Raw's opening promos reminded us that tonight was all about the Slammy Awards, something in which my interest was low and approaching zero.
Before any awards were given out, Rey Mysterio defeated Damien Sandow both quickly and cleanly. In the past few weeks, Wade Barrett and Alberto Del Rio have been conclusively lowered on the card, and now it seems Sandow will be too. Or maybe Mysterio's being raised.
The New Age Outlaws presented the award for Comeback of the Year. I'd be quite happy if they received it next year, but if there's one thing the WWE's got enough competition for, it's the tag team division. Rather than go to worthy contenders Brock Lesnar or Chris Jericho, it instead went to Jerry Lawler, who made a comeback from not being dead to continue not being dead.

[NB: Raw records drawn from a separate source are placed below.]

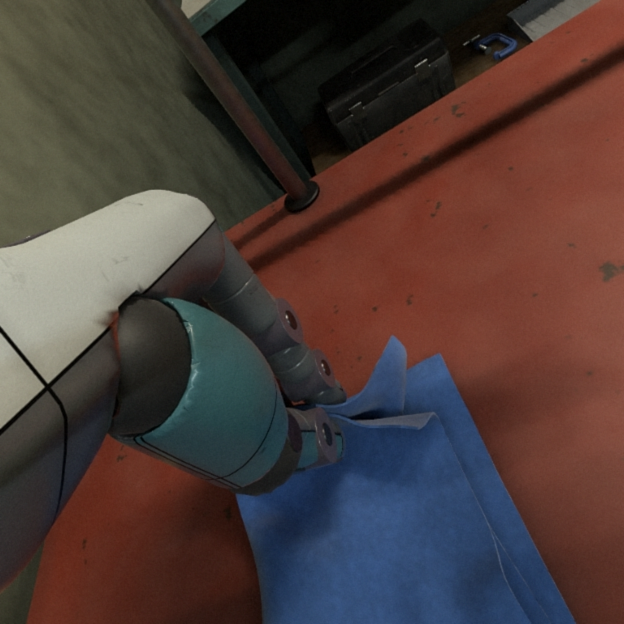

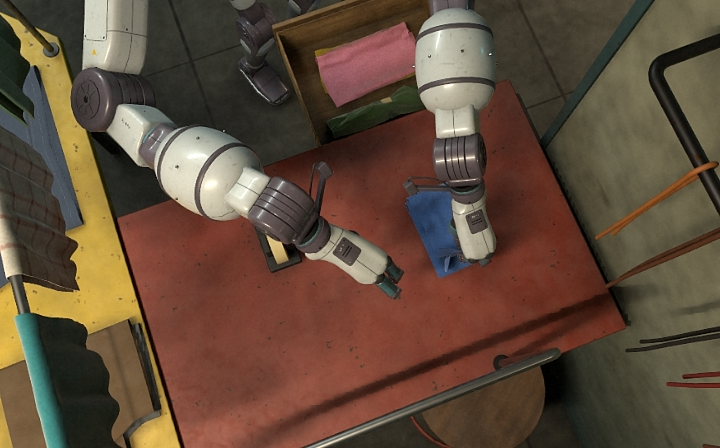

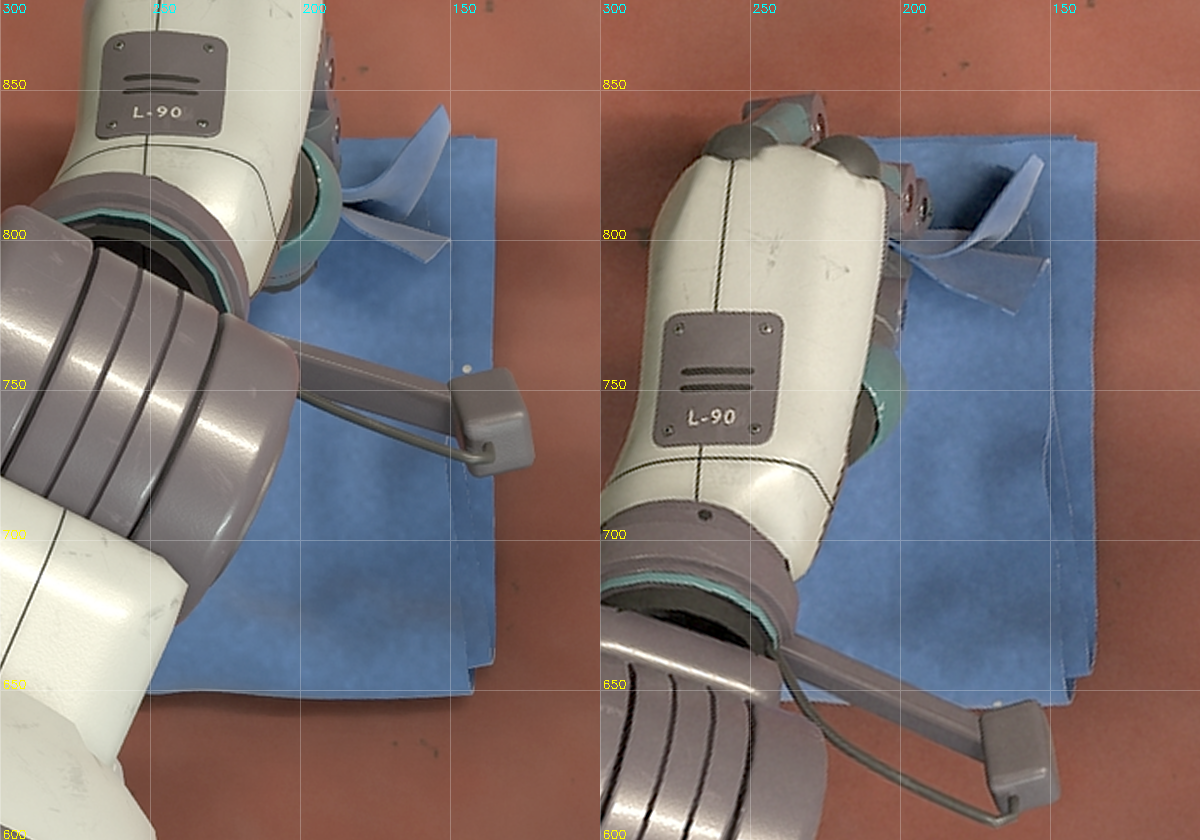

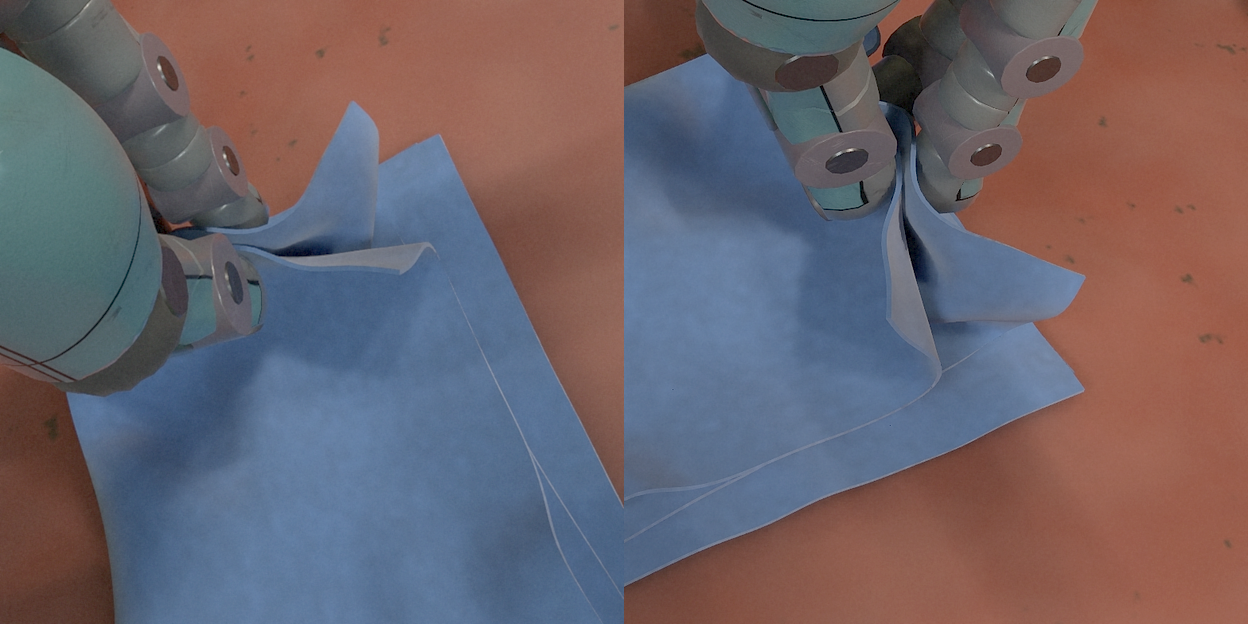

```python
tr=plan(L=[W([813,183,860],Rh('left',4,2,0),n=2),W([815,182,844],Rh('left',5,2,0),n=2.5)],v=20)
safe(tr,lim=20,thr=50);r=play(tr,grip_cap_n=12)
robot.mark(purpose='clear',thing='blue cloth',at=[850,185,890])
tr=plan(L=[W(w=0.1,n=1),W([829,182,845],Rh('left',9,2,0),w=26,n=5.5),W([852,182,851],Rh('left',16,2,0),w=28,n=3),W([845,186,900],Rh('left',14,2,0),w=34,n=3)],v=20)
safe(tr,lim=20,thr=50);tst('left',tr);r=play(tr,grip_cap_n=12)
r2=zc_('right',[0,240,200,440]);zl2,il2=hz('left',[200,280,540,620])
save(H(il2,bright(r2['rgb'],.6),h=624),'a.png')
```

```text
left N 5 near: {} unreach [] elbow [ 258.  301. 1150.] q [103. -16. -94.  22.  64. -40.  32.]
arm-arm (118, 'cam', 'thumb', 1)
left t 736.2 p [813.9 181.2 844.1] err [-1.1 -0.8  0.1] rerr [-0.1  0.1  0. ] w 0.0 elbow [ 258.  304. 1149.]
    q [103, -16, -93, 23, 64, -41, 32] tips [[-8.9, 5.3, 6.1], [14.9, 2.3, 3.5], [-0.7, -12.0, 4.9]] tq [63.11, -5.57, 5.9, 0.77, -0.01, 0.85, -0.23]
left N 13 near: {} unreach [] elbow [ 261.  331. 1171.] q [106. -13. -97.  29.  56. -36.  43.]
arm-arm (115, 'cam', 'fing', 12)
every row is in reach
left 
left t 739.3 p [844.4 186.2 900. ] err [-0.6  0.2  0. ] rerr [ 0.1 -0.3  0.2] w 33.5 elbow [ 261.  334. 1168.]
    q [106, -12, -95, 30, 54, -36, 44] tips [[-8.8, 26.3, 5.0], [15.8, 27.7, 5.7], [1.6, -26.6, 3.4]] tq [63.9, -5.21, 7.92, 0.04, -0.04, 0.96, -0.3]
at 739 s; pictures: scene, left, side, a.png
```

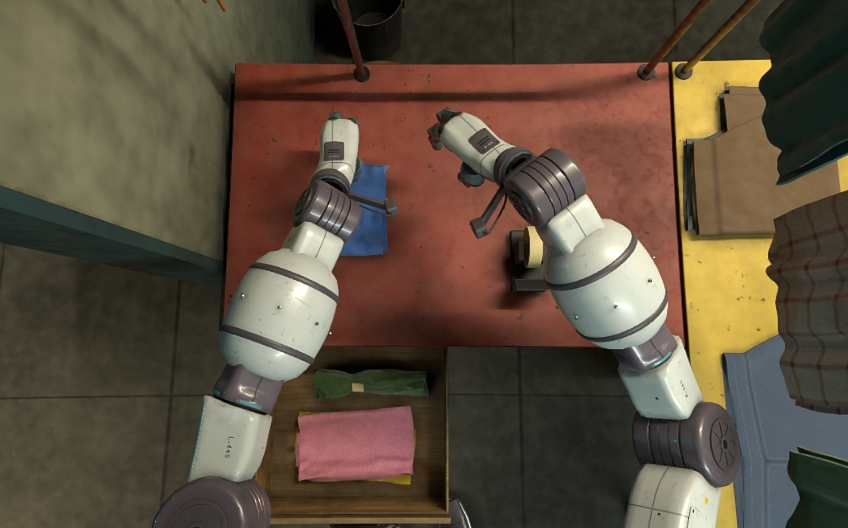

AJ and John Cena won Kiss of the Year, which is an injustice to say the least. I'd never vote for one of these awards in a million years (and least of all for Kiss of the Year), but AJ and Kane was surely the only choice.
Ric "TNA" Flair presented the Superstar of the Year award. In another injustice that put the Kiss of the Year award in the shade, it went to John Cena. Again, I ask, what sane person would vote as such? Cena then handed it to Flair, who deserves it—and any award—even less. Watching CM Punk whack Flair with his crutch and mock him was an absolute joy, though sadly, one which didn't last long. Unfortunately, The Shield then fell short of putting him through a table.
Kofi Kingston vs. Tensai, The Great Khali vs. David Otunga and Brodus Clay vs. JTG should have been up for the Biggest Waste of Time Slammy. I'd give the nod to Khali and Otunga, which feels like we've seen it over a dozen times, even though I can't actually be sure it wasn't the first meeting of the two. These matches were so outright appalling and filler that I'd rather there'd not been any at all.
A disastrously poor show looked like it might pick up, as Dolph Ziggler ran in to cash in Money in the Bank. I was thrilled; it was a great development—so sure enough, it didn't happen. Following that, though, at least they did something that should have happened a long time ago and had Ziggler break up with Vickie Guerrero.
Match of the Year was the only Slammy I had any real interest in, because I'm curious to see what the WWE thinks its best wrestling output was as compared with what I think. My personal favourite match of the year was CM Punk vs. Daniel Bryan at Over the Limit, but of those that made the WWE's options, only The Big Show vs. Sheamus was even on my radar.
The winner—The Undertaker vs. Triple H—was a match I absolutely detested, but it's outside the purview of this article to explain this seemingly controversial opinion. Compounding the misery, Triple H gave the acceptance speech. He let us know at the end that we'd not seen the last of The Undertaker. In my view, his WrestleMania match should be against John Cena, but I can't see them having the top guy job at two WrestleManias in a row. It's far more likely that it'll be Taker vs. Lesnar.
Raw closed with Dolph Ziggler and AJ Lee vs. John Cena and Vickie Guerrero, which wasn't allowed to go anywhere as an NXT guy I'd not heard of (as with all other NXT guys) ran in and attacked Cena. He looks exactly like a black version of Ryback, down to a near-identical singlet.
Raw was the worst episode of television I can recall seeing in my entire life. There was not a single good match or segment, and the two potential hints of greatness—Ric Flair being powerbombed through a table and Dolph Ziggler becoming World Heavyweight Champion—were cruelly snatched away as soon as suggested. It's an extra shame that this disgrace of a show was the immediate follow-up to a terrific PPV the previous night.